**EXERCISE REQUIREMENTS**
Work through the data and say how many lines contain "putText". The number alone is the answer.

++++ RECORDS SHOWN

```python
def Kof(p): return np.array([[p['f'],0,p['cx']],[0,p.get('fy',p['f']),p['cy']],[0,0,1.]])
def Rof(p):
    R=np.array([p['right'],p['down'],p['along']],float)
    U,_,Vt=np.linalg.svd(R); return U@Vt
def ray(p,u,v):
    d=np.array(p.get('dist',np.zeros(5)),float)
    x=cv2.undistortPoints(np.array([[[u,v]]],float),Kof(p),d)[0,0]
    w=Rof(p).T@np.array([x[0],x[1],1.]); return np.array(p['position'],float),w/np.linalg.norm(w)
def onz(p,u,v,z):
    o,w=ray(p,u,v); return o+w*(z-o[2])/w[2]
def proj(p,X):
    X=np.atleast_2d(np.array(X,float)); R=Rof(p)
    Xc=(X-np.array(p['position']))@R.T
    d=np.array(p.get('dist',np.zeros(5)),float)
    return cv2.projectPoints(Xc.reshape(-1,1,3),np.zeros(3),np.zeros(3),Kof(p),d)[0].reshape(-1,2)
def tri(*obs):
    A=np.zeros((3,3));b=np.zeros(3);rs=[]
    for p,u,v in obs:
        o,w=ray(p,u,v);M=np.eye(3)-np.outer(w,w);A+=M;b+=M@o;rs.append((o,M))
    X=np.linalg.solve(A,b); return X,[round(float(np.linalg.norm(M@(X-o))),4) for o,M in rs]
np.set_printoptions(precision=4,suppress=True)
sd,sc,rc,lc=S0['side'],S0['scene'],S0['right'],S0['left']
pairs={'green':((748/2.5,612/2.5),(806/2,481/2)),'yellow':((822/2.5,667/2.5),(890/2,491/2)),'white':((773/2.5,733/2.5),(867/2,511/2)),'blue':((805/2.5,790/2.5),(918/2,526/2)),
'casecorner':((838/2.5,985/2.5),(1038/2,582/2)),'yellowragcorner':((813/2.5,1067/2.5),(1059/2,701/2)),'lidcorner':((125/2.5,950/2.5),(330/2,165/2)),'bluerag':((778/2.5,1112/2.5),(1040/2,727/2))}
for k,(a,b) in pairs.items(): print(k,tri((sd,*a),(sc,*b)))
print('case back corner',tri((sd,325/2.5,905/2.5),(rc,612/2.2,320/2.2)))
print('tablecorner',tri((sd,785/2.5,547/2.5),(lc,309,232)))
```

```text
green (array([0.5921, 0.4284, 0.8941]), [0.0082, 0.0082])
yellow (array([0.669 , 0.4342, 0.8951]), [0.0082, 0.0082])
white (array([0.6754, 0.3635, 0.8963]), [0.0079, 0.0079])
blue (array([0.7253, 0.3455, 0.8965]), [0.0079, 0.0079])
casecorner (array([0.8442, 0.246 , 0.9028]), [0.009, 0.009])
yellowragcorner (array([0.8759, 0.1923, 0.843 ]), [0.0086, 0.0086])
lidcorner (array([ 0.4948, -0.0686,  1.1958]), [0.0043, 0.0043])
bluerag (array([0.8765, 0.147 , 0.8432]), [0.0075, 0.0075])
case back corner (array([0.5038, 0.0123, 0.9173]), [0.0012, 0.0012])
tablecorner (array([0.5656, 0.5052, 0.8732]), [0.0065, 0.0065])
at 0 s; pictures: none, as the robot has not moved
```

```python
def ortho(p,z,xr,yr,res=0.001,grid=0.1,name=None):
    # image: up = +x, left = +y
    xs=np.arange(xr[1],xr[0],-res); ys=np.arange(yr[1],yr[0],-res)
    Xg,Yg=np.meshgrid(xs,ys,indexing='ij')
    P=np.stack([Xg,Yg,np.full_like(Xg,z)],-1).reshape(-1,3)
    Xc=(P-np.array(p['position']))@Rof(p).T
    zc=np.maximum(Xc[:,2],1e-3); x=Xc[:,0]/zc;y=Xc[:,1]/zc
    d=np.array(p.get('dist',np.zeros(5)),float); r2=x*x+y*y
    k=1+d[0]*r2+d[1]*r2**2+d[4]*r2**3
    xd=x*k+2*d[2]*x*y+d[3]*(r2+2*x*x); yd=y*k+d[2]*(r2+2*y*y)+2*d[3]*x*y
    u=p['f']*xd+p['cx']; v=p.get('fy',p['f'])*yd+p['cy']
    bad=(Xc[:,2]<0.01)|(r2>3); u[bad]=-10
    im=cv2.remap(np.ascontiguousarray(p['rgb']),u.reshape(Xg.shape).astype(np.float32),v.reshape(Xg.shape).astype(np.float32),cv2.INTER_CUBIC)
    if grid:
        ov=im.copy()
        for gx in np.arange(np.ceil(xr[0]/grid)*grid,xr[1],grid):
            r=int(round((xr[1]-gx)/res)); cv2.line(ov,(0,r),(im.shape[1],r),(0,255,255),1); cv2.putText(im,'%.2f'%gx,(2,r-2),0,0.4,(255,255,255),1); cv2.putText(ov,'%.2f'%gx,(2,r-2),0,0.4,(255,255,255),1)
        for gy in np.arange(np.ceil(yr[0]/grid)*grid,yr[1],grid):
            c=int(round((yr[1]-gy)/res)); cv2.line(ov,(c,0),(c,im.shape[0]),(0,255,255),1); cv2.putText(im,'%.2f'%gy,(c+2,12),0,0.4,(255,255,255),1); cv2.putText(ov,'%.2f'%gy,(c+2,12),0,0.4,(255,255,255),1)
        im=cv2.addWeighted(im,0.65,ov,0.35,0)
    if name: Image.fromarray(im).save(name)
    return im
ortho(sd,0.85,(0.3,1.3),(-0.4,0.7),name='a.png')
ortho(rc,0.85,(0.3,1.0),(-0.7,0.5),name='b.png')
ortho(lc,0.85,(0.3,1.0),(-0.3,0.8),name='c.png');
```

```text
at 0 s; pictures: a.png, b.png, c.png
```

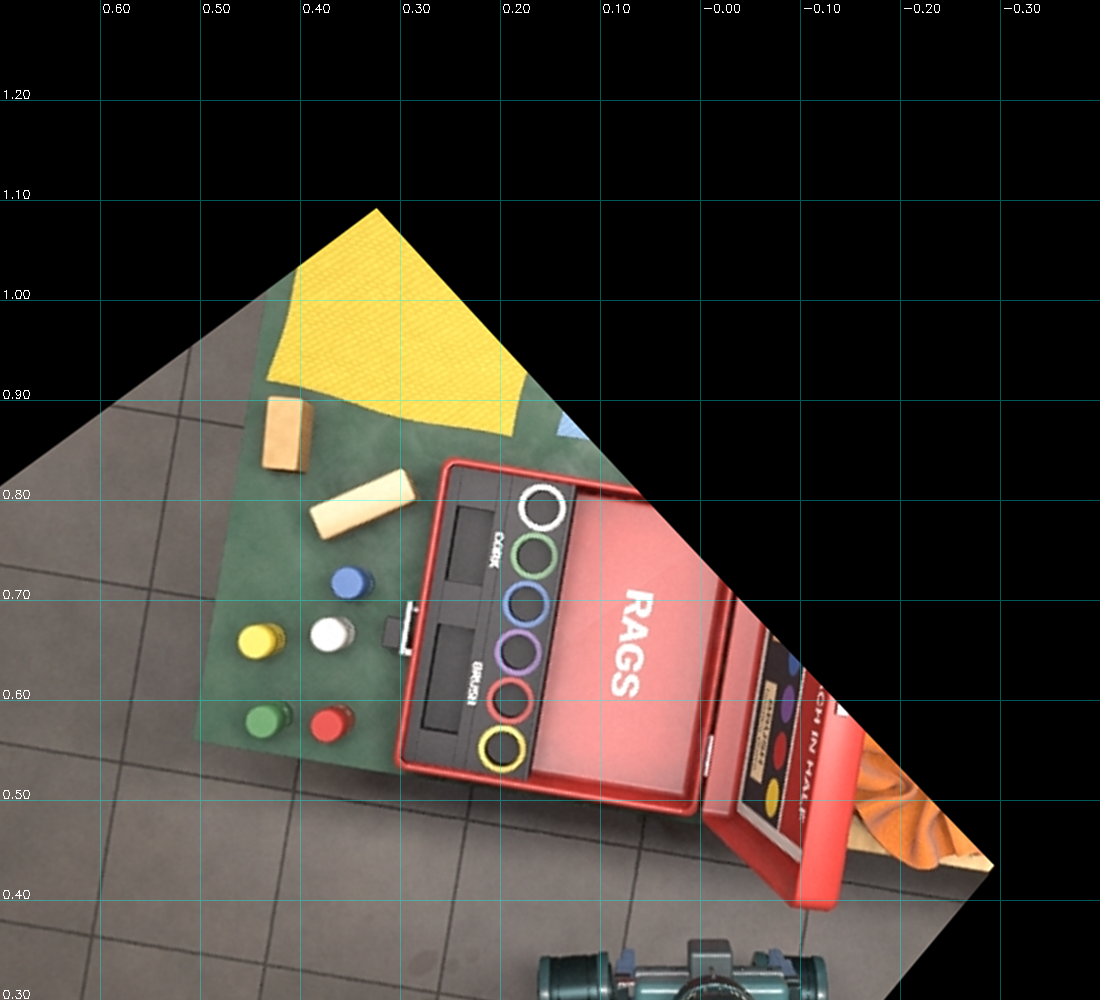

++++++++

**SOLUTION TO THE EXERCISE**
2